The gifts went to a number of places:

  • Twenty-two Mixteca immigrant families, with 78 children in south Richmond
  • Seven families, with 10 children at Fresh Start for Single Women
  • 105 community missions clients who participated in the homeless breakfast December 20
  • 80 Grace Fellowship participants
  • Nine children at the Rosy Grier Youth Pavilion
  • and five other families.

The effort was coordinated by the Ministry of Christian Compassion. Gifts and items for the baskets were donated by church members and Weekday Preschool parents and children. Other items were purchased with money given to Community Missions.

Mary Willis, daughter of FBC member LaVora Sprinkle, is the church’s “connection” with the Mixteca community. She has been working for several years with a few dozen families in the Mixteca community who live in a trailer park in south Richmond. She teaches English and helps the families with the basic necessities of living.
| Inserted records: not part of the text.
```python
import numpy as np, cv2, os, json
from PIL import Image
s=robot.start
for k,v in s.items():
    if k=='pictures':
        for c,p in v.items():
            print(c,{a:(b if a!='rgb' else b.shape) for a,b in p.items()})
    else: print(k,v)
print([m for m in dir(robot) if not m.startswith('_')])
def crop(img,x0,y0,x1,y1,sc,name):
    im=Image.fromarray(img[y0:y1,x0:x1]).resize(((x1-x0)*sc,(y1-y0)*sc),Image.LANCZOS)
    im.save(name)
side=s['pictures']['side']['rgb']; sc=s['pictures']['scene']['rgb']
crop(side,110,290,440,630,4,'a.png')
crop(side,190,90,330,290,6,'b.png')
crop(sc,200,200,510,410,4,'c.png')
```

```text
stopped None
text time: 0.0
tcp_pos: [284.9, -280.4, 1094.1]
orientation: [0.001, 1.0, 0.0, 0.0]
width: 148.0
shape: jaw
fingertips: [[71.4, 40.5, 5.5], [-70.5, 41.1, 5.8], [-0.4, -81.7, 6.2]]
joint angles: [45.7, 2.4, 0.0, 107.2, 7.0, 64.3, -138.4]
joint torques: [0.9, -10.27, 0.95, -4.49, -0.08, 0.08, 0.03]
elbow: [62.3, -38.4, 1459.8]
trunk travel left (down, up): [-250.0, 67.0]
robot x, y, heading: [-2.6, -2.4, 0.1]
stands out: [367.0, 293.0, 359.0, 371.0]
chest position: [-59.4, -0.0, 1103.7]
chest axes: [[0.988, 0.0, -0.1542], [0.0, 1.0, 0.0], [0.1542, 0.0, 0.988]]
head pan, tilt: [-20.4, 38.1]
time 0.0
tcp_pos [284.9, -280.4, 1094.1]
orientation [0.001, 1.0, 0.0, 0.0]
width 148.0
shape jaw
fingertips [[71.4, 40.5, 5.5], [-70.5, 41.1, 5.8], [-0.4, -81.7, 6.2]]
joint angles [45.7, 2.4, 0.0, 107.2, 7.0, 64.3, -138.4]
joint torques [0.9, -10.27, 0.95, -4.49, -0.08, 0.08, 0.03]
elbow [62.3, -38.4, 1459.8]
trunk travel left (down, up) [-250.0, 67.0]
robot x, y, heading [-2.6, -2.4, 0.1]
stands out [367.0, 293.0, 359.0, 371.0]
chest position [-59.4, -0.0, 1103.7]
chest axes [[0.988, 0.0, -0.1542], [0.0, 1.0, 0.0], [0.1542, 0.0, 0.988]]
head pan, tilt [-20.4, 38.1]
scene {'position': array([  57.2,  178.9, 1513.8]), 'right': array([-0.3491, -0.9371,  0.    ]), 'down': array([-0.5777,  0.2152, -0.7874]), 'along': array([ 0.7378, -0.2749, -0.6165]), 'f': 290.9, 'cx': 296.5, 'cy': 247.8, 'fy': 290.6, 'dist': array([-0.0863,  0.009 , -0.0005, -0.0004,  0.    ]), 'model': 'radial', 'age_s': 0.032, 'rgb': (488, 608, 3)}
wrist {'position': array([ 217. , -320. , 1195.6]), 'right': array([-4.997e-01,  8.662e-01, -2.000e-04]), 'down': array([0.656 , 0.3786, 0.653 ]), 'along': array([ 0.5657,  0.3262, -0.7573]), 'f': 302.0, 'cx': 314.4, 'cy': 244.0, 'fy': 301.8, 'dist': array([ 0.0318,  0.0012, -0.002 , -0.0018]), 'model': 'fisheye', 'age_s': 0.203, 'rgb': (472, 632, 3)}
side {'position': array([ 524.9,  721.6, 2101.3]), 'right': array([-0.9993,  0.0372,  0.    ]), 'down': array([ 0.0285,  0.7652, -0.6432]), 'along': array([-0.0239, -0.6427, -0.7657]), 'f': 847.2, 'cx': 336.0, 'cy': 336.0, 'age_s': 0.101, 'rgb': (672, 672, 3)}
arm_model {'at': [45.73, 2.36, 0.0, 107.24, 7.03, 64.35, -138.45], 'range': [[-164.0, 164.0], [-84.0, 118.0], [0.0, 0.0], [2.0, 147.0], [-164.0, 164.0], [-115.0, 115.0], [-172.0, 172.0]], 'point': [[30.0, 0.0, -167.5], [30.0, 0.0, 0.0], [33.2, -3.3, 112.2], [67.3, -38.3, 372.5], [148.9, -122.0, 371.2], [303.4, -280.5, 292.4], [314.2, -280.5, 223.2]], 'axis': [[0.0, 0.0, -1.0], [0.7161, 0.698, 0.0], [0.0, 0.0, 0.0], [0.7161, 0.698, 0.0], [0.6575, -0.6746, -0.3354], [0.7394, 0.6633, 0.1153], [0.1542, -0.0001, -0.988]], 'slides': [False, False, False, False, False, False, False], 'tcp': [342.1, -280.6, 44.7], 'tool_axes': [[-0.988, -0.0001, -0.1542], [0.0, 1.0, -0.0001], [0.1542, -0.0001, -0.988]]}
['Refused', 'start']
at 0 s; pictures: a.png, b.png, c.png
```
The Mixteca are indigenous to the southern, Pacific coastal region of Mexico. Mary grew up speaking Spanish, the daughter of Southern Baptist missionaries. But even she often has a challenge communicating with some of the families. They have their own language. Many of them speak a tribal dialect within the Mixteca language.

In addition to the Christmas gifts, FBC has helped Mary with providing English classes, making repairs to some of the homes, and providing other assistance to the Mixteca families.

(l to r) Lindsey McClintock, Ralph Starling, Jim Somerville, Mary Willis, and Steve Blanchard delivered gifts to the Mixteca families a few days before Christmas.